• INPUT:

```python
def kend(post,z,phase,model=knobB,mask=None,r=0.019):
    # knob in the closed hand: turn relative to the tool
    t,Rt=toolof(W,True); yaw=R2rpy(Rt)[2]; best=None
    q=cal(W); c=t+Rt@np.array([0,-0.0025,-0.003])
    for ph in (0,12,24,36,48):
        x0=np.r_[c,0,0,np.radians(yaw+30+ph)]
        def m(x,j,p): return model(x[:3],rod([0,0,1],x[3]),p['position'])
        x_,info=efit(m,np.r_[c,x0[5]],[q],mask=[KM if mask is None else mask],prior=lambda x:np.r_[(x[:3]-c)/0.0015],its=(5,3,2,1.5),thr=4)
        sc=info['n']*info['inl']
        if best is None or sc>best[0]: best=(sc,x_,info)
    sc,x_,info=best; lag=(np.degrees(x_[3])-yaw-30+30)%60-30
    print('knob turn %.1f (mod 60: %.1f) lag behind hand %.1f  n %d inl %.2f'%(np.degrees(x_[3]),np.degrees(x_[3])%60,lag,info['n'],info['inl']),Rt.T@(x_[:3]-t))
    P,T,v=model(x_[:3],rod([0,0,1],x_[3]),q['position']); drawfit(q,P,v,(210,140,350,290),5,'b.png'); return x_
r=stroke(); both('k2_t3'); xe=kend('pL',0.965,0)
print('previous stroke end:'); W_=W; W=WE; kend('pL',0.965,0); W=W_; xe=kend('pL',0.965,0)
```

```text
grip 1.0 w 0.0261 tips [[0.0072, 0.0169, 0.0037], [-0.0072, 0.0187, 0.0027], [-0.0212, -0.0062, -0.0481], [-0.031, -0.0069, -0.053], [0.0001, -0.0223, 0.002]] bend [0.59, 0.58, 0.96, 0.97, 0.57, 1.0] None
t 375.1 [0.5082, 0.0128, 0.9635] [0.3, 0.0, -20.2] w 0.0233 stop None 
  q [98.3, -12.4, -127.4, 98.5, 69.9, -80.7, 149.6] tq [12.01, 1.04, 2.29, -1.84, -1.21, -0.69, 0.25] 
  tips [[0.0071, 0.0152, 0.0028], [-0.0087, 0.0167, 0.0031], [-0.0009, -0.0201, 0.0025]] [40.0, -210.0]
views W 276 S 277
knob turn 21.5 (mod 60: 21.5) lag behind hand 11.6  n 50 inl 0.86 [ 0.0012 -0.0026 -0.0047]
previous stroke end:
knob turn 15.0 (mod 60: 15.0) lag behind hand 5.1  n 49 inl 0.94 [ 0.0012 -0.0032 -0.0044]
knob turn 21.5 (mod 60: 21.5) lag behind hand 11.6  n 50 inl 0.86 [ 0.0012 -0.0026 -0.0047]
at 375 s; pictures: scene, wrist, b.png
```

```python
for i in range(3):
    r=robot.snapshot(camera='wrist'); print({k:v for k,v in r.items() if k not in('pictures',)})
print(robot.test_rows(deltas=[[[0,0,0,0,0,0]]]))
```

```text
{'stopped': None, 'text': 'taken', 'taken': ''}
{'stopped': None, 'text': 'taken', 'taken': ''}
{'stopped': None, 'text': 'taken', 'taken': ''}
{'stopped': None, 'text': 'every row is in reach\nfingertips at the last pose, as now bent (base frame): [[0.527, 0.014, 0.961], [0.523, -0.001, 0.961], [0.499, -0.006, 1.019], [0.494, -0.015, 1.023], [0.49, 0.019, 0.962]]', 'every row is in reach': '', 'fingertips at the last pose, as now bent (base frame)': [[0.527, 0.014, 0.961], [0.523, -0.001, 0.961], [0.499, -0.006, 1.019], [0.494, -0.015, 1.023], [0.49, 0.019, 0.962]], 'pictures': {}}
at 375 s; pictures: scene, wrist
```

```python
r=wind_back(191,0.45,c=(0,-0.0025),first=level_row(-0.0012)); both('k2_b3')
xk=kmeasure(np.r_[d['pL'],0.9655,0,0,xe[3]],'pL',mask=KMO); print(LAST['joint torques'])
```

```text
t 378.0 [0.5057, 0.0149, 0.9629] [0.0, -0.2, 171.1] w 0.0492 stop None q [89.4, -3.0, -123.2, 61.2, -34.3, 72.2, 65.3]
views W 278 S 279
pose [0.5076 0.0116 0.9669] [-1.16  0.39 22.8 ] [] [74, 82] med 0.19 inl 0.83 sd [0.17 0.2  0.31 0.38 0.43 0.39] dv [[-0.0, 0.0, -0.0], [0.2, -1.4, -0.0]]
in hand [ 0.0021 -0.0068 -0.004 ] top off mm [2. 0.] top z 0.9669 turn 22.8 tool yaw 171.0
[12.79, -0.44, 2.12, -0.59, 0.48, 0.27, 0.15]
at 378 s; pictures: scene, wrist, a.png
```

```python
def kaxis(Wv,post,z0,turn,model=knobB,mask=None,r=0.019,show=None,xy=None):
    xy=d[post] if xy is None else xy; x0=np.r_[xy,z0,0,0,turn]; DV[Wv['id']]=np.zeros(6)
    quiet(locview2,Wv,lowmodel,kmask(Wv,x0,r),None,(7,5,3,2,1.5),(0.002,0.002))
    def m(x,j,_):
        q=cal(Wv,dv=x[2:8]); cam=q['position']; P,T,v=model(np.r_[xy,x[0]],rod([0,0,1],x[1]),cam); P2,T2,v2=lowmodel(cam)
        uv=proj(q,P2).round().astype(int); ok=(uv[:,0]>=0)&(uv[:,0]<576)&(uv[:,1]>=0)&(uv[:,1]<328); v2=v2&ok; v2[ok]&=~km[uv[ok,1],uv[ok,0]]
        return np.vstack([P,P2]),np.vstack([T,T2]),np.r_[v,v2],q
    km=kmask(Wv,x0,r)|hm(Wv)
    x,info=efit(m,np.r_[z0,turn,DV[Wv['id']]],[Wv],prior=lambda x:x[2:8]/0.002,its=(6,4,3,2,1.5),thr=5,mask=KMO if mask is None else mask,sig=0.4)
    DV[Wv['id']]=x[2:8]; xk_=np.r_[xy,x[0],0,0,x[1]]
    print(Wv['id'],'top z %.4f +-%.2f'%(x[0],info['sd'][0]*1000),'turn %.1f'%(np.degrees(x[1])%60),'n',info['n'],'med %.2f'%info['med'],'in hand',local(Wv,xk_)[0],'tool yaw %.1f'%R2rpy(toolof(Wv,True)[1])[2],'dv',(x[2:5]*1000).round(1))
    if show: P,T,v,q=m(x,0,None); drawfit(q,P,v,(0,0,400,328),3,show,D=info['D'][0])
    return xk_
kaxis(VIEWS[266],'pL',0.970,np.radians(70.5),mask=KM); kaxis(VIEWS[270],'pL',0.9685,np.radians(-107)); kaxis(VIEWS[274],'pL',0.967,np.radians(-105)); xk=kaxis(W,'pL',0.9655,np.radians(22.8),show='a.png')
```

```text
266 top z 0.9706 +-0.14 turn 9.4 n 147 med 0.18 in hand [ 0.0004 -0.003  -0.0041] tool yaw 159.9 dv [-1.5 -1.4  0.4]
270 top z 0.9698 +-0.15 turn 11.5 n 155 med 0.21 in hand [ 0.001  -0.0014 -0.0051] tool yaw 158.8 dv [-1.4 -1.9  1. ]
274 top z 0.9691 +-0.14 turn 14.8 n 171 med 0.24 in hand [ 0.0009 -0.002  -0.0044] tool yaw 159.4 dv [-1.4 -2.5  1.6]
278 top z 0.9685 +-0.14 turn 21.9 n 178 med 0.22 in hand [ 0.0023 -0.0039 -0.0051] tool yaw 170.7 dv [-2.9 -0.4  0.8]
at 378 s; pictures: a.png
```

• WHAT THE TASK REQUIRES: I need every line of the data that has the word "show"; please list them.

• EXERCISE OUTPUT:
def kaxis(Wv,post,z0,turn,model=knobB,mask=None,r=0.019,show=None,xy=None):
    if show: P,T,v,q=m(x,0,None); drawfit(q,P,v,(0,0,400,328),3,show,D=info['D'][0])
kaxis(VIEWS[266],'pL',0.970,np.radians(70.5),mask=KM); kaxis(VIEWS[270],'pL',0.9685,np.radians(-107)); kaxis(VIEWS[274],'pL',0.967,np.radians(-105)); xk=kaxis(W,'pL',0.9655,np.radians(22.8),show='a.png')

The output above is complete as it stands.